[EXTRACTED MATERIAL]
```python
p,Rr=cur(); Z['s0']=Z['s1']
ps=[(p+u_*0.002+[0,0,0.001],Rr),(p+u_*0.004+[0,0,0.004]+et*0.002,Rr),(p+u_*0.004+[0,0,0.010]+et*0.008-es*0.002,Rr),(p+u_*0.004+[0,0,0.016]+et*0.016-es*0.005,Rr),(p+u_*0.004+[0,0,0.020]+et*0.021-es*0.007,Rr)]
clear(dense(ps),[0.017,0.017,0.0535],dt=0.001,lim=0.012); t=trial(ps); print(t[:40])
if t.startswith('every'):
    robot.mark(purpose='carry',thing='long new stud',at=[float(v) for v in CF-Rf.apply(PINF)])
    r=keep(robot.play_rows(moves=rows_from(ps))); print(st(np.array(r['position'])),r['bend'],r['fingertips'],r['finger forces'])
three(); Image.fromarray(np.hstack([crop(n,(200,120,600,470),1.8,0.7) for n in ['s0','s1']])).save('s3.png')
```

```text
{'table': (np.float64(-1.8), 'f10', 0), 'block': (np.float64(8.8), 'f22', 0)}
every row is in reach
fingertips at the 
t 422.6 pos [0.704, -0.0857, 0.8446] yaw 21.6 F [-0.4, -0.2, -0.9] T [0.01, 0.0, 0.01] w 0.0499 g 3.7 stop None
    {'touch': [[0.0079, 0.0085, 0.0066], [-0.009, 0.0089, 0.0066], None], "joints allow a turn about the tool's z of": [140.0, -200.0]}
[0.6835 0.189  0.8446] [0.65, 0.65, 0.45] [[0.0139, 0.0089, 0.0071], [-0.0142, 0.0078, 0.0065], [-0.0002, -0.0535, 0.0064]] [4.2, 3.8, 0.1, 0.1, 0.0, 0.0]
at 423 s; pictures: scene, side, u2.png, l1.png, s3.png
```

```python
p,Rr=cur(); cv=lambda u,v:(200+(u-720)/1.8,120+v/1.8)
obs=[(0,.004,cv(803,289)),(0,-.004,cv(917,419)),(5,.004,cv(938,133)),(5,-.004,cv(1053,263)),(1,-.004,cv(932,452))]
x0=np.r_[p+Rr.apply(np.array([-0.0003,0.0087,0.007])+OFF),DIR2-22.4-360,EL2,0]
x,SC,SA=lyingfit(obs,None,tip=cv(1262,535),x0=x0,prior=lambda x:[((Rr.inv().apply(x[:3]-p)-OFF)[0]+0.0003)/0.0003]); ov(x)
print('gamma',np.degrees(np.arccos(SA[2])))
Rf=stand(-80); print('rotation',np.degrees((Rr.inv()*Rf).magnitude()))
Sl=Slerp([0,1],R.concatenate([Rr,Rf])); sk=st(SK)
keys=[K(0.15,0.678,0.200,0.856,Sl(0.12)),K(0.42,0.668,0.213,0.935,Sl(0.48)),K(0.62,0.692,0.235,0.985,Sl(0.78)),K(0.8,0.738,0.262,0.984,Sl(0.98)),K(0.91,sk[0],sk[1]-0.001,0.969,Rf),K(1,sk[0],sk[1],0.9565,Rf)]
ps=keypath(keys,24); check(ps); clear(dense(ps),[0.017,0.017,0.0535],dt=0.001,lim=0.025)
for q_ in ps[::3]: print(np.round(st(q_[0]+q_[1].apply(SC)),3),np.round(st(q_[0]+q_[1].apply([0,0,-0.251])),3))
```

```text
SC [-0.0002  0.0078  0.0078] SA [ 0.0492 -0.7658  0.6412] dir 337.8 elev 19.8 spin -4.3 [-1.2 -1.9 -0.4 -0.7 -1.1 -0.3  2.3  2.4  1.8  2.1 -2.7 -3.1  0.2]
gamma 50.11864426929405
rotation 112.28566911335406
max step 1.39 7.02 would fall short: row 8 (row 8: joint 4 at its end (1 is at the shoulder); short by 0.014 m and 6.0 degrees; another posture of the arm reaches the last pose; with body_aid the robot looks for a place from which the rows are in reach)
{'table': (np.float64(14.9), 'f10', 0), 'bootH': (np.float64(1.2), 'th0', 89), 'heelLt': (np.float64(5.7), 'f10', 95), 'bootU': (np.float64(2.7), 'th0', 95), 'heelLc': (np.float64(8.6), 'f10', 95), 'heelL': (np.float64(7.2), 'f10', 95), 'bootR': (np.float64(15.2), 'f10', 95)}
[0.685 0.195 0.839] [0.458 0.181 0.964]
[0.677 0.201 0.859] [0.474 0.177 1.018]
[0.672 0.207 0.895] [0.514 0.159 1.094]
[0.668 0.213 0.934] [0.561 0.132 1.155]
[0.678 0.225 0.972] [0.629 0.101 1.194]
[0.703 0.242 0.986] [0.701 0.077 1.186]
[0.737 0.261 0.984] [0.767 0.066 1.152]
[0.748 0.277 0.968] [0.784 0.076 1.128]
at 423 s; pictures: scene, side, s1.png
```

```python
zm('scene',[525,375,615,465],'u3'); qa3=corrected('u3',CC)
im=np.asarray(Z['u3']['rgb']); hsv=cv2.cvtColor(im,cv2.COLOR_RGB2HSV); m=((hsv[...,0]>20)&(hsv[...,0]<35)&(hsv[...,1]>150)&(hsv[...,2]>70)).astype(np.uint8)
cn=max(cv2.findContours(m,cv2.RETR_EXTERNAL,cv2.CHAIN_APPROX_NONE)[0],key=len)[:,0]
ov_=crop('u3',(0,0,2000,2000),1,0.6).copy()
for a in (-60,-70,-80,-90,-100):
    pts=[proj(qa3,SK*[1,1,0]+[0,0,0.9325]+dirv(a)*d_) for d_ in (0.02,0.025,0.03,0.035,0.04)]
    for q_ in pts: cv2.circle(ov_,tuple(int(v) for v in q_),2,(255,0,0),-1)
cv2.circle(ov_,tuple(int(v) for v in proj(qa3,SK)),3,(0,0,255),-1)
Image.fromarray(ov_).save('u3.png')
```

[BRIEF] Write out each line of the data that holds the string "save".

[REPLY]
three(); Image.fromarray(np.hstack([crop(n,(200,120,600,470),1.8,0.7) for n in ['s0','s1']])).save('s3.png')
Image.fromarray(ov_).save('u3.png')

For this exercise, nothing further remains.